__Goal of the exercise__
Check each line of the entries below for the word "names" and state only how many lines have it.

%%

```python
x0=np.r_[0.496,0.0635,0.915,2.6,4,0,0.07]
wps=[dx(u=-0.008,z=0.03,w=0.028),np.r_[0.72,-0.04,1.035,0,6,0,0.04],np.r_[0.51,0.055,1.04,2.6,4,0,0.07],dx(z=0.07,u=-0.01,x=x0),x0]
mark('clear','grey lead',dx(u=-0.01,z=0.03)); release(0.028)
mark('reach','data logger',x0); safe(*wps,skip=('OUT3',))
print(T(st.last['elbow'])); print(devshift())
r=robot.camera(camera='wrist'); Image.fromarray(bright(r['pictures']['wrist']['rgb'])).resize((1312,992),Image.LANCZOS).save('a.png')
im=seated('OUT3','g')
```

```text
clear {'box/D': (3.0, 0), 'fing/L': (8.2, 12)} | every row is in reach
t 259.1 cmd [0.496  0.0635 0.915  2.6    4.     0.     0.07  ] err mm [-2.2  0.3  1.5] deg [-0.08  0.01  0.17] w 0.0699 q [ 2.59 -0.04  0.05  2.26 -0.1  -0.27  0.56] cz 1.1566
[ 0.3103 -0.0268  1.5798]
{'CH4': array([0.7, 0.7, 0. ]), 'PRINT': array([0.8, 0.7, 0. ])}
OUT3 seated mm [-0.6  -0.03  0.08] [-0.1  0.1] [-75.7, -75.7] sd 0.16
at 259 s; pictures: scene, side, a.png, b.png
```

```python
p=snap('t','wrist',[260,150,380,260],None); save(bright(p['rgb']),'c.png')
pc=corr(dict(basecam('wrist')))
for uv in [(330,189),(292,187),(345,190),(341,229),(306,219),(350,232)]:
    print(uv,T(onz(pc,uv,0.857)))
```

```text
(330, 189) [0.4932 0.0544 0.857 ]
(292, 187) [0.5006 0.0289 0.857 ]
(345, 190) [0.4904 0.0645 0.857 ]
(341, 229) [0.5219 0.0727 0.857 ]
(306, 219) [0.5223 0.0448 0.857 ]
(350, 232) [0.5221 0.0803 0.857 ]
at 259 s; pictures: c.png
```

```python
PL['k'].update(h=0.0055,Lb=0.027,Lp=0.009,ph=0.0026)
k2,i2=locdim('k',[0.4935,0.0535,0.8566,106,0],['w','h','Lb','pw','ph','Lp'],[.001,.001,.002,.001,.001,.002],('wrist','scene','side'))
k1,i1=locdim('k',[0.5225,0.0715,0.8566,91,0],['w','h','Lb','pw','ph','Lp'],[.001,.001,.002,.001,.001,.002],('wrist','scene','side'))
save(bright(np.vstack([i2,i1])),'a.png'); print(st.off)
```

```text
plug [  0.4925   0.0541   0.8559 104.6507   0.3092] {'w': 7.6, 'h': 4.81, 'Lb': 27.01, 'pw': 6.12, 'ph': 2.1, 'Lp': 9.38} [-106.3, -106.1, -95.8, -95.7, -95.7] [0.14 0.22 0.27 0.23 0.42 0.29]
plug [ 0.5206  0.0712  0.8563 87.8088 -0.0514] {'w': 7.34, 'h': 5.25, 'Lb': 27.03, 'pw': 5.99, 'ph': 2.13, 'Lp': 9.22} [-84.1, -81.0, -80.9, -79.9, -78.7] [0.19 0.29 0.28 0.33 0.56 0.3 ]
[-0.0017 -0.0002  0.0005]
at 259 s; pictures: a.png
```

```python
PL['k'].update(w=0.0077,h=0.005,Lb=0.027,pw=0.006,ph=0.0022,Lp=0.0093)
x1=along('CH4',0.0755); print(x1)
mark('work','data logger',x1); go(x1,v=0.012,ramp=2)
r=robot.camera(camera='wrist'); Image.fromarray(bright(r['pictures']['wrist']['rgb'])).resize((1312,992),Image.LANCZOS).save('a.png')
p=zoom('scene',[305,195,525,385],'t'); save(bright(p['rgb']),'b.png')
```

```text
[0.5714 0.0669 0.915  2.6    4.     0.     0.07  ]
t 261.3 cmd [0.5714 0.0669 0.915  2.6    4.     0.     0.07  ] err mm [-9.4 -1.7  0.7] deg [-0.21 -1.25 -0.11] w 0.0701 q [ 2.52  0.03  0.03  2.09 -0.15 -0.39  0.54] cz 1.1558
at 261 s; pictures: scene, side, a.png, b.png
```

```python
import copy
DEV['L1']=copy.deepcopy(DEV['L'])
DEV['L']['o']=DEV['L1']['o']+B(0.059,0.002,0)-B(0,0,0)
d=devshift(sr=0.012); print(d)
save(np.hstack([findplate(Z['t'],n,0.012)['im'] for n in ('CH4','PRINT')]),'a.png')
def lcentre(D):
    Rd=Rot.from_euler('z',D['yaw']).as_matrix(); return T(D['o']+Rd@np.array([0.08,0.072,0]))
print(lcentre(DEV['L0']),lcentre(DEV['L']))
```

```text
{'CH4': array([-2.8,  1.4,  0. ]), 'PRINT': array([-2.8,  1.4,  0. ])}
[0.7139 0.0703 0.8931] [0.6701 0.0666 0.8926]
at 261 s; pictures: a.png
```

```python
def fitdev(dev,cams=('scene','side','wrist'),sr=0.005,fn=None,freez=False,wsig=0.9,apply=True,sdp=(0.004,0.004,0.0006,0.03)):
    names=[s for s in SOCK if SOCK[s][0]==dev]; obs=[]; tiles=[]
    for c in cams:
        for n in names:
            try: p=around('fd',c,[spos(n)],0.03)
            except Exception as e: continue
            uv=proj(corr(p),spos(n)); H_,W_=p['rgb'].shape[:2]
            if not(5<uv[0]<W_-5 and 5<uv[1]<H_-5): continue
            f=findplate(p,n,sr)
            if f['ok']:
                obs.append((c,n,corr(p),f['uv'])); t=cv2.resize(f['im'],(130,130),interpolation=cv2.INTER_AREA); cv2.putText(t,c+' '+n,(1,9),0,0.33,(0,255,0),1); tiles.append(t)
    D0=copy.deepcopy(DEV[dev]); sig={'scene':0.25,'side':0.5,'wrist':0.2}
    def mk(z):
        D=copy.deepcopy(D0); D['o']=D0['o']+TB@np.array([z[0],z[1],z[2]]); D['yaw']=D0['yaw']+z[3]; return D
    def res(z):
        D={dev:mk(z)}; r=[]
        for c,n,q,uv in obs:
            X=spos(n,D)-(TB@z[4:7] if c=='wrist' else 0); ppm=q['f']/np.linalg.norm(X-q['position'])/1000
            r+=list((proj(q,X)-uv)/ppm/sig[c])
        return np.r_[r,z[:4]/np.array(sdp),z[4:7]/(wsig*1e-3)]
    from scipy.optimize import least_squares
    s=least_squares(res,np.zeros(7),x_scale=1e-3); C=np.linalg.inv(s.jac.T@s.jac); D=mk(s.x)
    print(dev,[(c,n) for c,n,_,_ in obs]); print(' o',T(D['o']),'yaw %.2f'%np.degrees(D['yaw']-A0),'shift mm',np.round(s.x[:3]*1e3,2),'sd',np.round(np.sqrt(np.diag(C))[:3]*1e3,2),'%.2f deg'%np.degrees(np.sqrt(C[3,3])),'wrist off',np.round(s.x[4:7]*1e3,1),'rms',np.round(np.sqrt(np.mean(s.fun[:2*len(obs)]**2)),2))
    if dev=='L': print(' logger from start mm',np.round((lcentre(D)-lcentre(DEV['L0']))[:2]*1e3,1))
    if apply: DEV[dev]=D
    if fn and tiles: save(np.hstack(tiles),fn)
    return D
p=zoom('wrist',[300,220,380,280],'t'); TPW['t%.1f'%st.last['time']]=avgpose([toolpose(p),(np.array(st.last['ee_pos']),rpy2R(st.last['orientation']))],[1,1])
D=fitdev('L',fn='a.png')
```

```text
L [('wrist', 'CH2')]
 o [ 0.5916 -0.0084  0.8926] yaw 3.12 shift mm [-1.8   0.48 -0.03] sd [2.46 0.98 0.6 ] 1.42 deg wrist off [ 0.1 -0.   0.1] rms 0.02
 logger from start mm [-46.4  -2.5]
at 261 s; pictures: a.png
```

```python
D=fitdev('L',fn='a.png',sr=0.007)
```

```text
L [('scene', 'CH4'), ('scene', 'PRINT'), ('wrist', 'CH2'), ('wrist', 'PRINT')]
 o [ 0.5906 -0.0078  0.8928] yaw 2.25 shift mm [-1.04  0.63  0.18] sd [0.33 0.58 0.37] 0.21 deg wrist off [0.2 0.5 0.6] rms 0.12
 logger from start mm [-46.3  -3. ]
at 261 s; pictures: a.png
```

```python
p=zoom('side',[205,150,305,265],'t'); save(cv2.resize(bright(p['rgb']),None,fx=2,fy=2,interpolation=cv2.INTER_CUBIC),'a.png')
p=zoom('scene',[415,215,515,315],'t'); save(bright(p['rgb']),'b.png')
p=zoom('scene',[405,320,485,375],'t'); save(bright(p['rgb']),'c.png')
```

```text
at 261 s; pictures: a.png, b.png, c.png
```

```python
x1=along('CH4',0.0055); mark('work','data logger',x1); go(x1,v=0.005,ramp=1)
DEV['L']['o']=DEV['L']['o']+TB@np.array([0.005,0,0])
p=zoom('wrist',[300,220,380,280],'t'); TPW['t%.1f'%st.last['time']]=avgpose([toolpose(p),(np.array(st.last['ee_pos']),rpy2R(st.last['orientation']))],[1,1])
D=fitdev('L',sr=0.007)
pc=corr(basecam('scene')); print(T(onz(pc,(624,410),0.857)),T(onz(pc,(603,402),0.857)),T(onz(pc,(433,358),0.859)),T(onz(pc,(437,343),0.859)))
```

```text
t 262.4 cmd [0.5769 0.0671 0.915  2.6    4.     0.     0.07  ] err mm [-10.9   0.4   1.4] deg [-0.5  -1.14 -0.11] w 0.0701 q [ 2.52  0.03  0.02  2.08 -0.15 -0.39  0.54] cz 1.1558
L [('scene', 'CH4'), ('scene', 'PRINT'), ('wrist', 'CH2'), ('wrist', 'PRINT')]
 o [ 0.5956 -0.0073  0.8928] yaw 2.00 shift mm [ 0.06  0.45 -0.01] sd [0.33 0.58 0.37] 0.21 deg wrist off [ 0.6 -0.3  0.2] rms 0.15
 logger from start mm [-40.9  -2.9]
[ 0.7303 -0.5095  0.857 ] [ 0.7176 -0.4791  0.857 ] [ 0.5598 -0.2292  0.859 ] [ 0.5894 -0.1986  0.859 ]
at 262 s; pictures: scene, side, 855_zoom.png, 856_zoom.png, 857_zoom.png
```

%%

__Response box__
2